Large universities and community colleges are not the only ones interested in Kuali, either. Earlier this month the Stevens Institute of Technology, a private institution with about 5,000 students, went live with the Kuali Financial System. Tom Chapman, the head of business development at rSmart, a company that provides consulting and support services for Kuali institutions, says he has been approached by “10 to 20” liberal arts colleges about the open-source system.
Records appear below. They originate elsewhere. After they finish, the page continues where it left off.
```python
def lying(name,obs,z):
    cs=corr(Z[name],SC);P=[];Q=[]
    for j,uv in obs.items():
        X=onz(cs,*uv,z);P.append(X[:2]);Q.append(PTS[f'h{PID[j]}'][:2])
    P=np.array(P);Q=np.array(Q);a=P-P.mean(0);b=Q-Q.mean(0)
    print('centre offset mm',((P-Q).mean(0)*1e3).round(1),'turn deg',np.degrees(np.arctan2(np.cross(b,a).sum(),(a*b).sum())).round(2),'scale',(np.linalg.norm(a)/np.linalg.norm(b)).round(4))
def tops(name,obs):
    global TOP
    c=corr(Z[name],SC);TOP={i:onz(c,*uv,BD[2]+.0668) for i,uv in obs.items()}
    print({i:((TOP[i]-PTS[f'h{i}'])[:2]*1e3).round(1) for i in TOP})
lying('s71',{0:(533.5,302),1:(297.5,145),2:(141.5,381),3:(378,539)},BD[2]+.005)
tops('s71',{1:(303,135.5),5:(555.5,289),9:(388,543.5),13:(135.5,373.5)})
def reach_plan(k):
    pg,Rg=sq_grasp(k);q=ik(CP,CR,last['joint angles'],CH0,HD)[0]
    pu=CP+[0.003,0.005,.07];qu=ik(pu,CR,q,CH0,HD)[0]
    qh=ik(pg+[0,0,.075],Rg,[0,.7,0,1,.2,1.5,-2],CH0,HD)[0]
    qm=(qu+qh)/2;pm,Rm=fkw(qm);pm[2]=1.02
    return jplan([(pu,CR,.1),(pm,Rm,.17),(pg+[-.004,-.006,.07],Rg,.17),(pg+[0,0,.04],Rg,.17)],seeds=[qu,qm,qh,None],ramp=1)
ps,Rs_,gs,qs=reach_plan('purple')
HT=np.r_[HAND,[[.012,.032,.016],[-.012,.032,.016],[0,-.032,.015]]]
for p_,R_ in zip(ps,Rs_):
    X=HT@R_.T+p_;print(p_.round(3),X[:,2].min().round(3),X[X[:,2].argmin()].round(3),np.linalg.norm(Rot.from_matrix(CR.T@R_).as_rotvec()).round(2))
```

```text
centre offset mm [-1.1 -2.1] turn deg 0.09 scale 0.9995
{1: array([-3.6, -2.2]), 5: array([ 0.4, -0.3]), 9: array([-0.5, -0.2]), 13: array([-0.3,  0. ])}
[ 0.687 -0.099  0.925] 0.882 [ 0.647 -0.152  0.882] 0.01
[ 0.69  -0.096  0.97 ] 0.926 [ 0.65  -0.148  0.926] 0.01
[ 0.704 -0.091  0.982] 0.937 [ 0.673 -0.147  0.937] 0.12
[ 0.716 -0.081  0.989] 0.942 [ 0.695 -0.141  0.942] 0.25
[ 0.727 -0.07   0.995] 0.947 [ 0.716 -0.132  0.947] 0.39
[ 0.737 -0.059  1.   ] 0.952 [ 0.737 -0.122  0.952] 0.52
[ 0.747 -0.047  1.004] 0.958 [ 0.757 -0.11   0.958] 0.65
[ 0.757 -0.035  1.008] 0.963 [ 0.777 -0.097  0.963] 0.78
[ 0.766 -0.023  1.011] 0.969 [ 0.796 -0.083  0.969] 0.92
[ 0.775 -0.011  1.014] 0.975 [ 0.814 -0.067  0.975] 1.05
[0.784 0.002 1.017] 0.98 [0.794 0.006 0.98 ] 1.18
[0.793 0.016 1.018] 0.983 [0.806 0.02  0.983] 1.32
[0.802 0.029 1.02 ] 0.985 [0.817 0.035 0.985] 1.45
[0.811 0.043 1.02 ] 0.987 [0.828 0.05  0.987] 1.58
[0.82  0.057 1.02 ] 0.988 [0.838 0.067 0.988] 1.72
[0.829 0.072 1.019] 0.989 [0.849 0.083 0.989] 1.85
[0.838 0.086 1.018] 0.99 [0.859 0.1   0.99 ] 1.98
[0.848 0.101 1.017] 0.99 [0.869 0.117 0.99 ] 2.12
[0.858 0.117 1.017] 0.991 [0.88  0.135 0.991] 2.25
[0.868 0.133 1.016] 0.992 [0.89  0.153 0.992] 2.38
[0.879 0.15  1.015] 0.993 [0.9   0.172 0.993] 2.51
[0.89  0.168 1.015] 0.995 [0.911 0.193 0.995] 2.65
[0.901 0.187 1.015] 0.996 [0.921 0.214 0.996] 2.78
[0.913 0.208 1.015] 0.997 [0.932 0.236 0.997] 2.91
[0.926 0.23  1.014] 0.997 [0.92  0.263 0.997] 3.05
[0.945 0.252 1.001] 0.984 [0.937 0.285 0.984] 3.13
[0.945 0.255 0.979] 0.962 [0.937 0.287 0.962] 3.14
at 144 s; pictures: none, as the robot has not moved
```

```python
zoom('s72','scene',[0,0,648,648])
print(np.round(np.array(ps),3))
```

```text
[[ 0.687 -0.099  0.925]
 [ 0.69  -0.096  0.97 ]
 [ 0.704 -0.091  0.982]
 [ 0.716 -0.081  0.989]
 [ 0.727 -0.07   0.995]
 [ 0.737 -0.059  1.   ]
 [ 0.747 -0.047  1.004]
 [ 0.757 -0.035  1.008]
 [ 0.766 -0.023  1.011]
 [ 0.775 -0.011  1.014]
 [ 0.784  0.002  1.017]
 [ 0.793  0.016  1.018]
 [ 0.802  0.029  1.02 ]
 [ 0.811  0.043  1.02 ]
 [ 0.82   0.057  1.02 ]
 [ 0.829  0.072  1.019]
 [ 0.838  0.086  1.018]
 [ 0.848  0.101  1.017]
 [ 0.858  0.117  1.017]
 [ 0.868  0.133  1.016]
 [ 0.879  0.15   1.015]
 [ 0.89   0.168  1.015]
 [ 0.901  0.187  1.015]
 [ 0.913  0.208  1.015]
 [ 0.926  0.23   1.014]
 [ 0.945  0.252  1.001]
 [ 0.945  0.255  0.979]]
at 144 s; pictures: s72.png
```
But one should not be too quick to take the happy customers at Colorado State and San Joaquin Delta as evidence of an incipient revolution, says Jeff Jones, vice president of SunGard Higher Education, whose Banner financial management product is used by about 1,000 colleges and universities. A handful of early adopters, with another handful on the way, hardly adds up to a snowball effect, Jones says.

“I’m not going to sit here and tell you that Kuali is wrong, or a threat to us,” he says. “It’s the right thing for some people, wrong for others.” Surely some institutions have considered Kuali and realized that based on their needs and personnel, a vendor-supplied product would be a wiser choice, Jones says.

It does not necessarily matter to any given software shopper how much Colorado State and San Joaquin Delta have saved, or how much Cornell expects to save. “Unless there’s an apples-to-apples comparison,” Jones says, “it’s probably not right to compare it like that.”

There are other barriers to a hasty uptake of Kuali in light of positive early reviews, says DeStafano, the Cornell CFO. Replacing back-end software systems often carries greater risks for their administrative champions than do other projects, she says. Often, an administrator’s job security can turn on the success or failure of an ERP overhaul.

“The people who would make the decision are CFOs, who are very conservative [by nature],” DeStefano says. “…And there aren’t enough implementations yet for the more conservative decision-making schools to move toward Kuali.”

“Trust is the coin of the realm,” says Kenneth C. Green, director of the Campus Computing Project, which tracks technology usage in higher education. In the absence of detailed case studies — expected savings by optimistic early adopters will not do — many administrators will not be willing to risk becoming a cautionary tale, says Green, who also designs surveys and blogs for Inside Higher Ed. “Many still feel this is untested and unproven,” he says. “And the testing is underway.”

Some of the most influential institutions might not be in a position to lead the charge as they normally might, DeStefano says. Most of her Ivy League colleagues recently bought into vendor-supplied ERP systems, she says. To pull out now would be to squander tens, possibly hundreds of millions in investment, she says. Other institutions are likely in similar positions — even those for whom Kuali might be a good fit. The life cycle of back-office software is typically longer than that of other technologies, so change can be slower in coming.

Still, Burns, the Colorado State CIO, says he believes there is an eventual “tipping point” toward open-source (he calls the Kuali version “community-source”) in the offing. “The quality community-source movement is growing significantly,” he says. “Kuali is a killer app.”